Eight British and American Shiite Muslims who say they were detained and tortured by religious police during a pilgrimage to Saudi Arabia are calling for compensation and a full inquiry.
Group members, some of Iraqi descent and aged between 16 and 26, said on Friday that they were visiting the Kaaba, the cube-shaped shrine in the holy city of Mecca that pilgrims circle, when Saudi police interrupted them and called them infidels.
The police noticed the group was praying in the Shiite manner, which differs slightly from the Sunni style, the accusers said. Saudi Arabia's official strict Wahhabi version of Sunni Islam considers Shiites heretics.
Many in Saudi Arabia are particularly suspicious of Iraq's Shiites, believing they discriminate against the country's Sunni minority and are too closely linked to Shiite-majority Iran.
One of the eight is Amir Taqi, the 23-year-old son of Ridha Jawad Taqi, a senior Iraqi lawmaker in the country's biggest Shiite political party.
"We were handcuffed and savagely beaten with sticks, chairs, belts, shoes and police communication devices," Amir Taqi told a London news conference.

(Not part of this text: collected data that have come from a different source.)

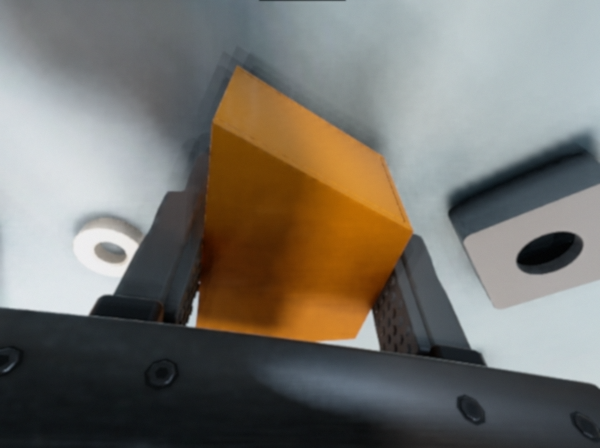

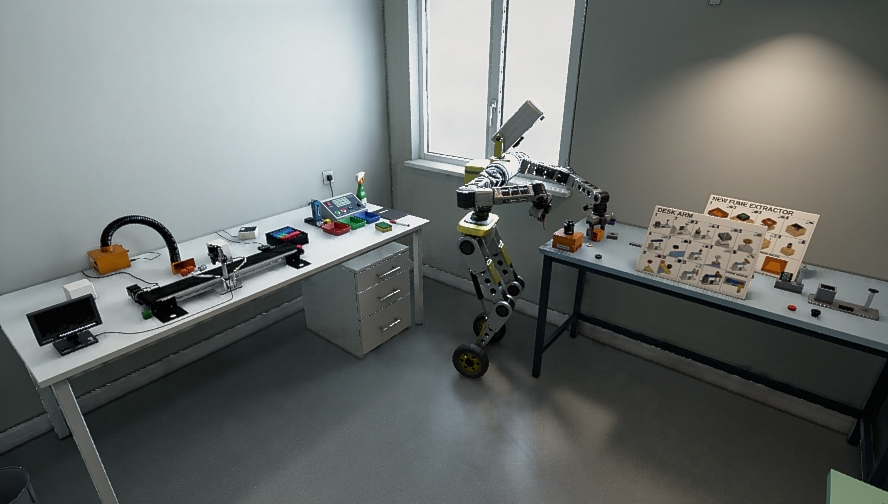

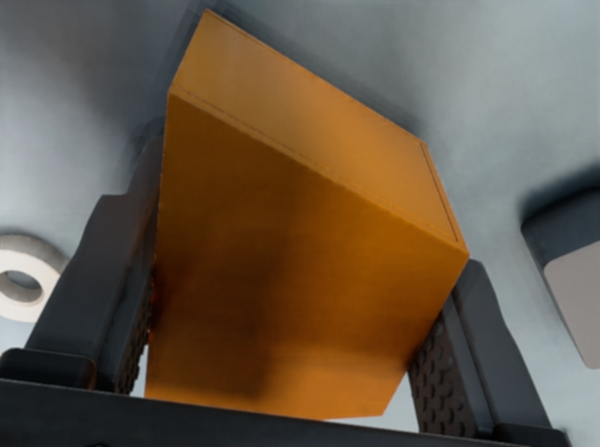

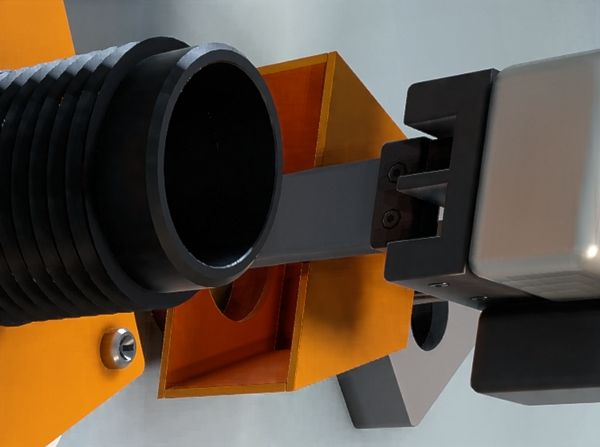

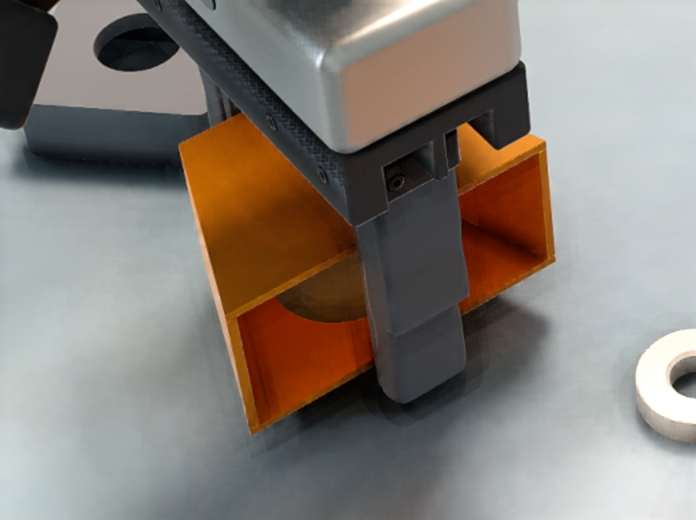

He said the men were denied food, water and access to toilets.
The seven Britons and one American produced photos of injuries they said police inflicted on them. Images included bruising and spots of blood on one group member's head and cuts and bleeding from another's arm.
The group did not provoke the police, Taqi said.
A senior Saudi security official denied the claim.
"What the media said is baseless; no assaults took place in the shrine" Colonel Ghazi al-Usaymi said in a statement issued on Thursday.
On Tuesday, a Saudi official said there had been a "dispute" between an Iraqi and a Saudi that had nothing to do with religion or nationality.
Despite Saudi suspicions of Shiites, an attack on pilgrims would be unusual. Hundreds of thousands of Shiites visit the holy city each year without suffering physical harassment.
In a statement to reporters, the group said it was detained for 14 hours. Aside from requesting compensation from Saudi authorities, the group wants guarantees about the safety of pilgrims.
Sayed Mohammed Jawad al-Qazwini, a 26-year-old American also of Iraqi origin said that police taunted the group.
"You'll be killed and thrown to the dogs, and no one will ever know where you are," Jawad quoted police as telling them after they were detained.